Board of Governors: Procedure
1. The Board of Governors shall hold an annual meeting and such other meetings deemed necessary by the Board or called by the Board of Directors. Meetings of the Board of Governors shall be called by the Board of Directors whenever requested by the Board or any one Governor, representing a Founding Member.
2. The quorum for any meeting of the Board of Governors shall be simple majority of the Governors with all the three of the Governors representing ECO Founding Members present and in the absence of any Governor by his Alternate Governor.
3. The Board of Governors shall, establish a procedure whereby the Board of Directors may, when the latter deems such an action advisable, obtain a vote of the Governors on a specific question without calling a meeting of the Board of Governors.
Board of Directors
1. The Board of Directors shall consist of not more than six Directors and six Alternate Directors. Each ECO Founding Member shall appoint one Director and one Alternate Director. Other members representing at least 15 percent of the voting rights or, such other minimum rights as may be decided by the Board of Governors, shall be entitled to appoint one Director and one Alternate Director.

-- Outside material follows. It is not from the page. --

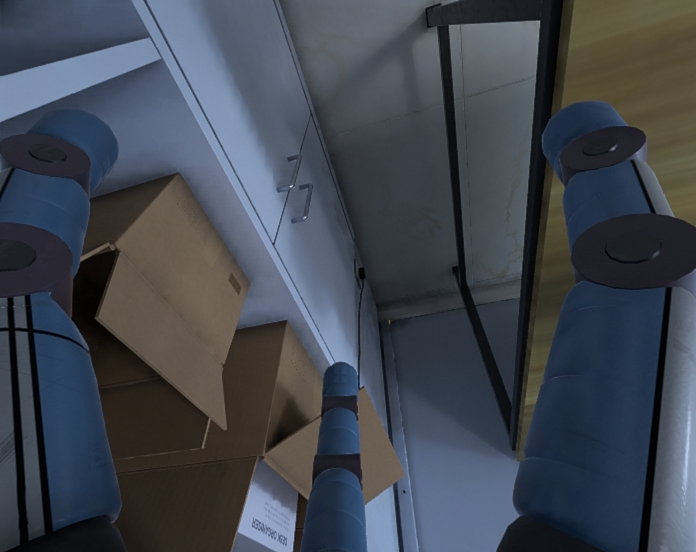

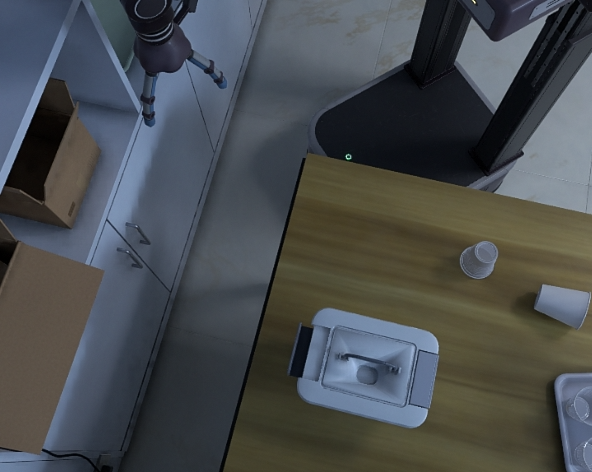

2. Directors and the Alternates shall hold office for a term of three (3) years and may be reappointed. They shall continue in office until their successors are appointed. If the office of a Director becomes vacant for more than ninety (90) days before the end of his term, a successor shall be appointed or elected for the remainder of the term by the member who appointed the former Director.

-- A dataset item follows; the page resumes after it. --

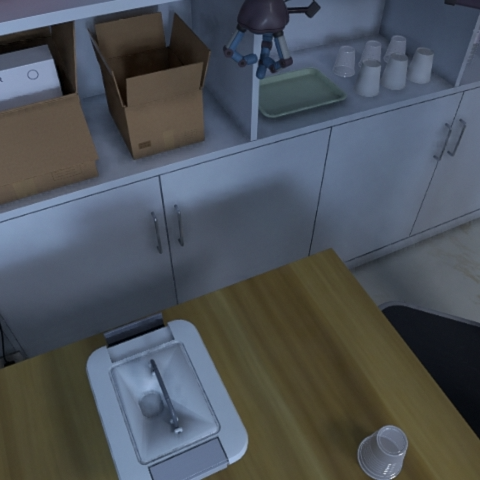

Board of Directors: Powers
The Board of Directors shall be responsible for the operation of the Bank and for this purpose, shall in addition to the powers assigned to it expressly by this Agreement, exercise all the powers delegated to it by the Board of Governors, and in particular:
i- take decisions concerning the business of the Bank and its operations in conformity with the general directions of Board of Governors;
ii- submit the accounts for each financial year for the approval of the Board of Governors at each annual meeting; and
iii- approve the budget of the Bank;
iv- propose to the Board of Governors any amendment to this Agreement.
v- establish such branches, subsidiaries and representative offices as may be necessary or appropriate to conduct the business of the Bank.

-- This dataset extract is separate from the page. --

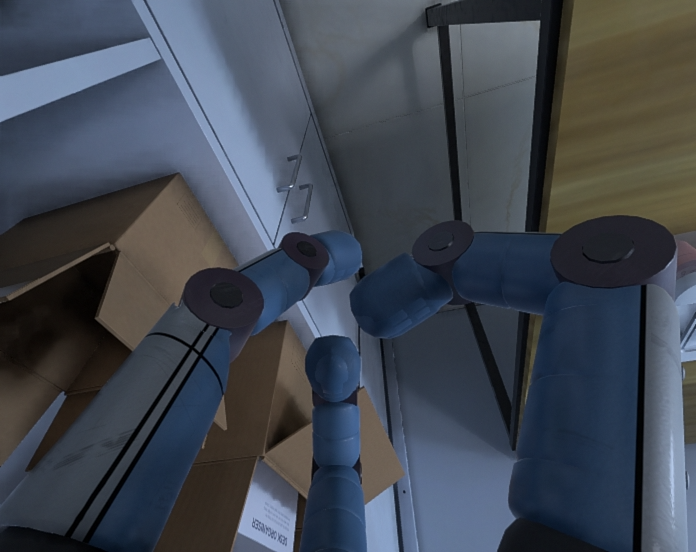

Board of Directors: Procedures
The Board of Directors shall meet as often as the business of the Bank may require but not less than six times a year.
All matters before the Boards of Governors and Directors shall be decided by a majority not less than 85 percent of the voting power. Each share represents one vote.
1. The President of the Bank shall be appointed by the Board of Governors. The President, while holding the office, shall not be a Governor or a Director or their Alternate.
2. The term of office of the first President shall be five (5) years. Each subsequent President shall be appointed for a term of four (4) years. He shall, however, cease to hold office when the Board of Governors so decides.
3. The meetings of the Board of Directors shall be convened under the Chairmanship of the President but he shall have no vote. He may participate in meetings of the Board of Governors but shall not vote.
4. The President shall be the legal representative of the Bank.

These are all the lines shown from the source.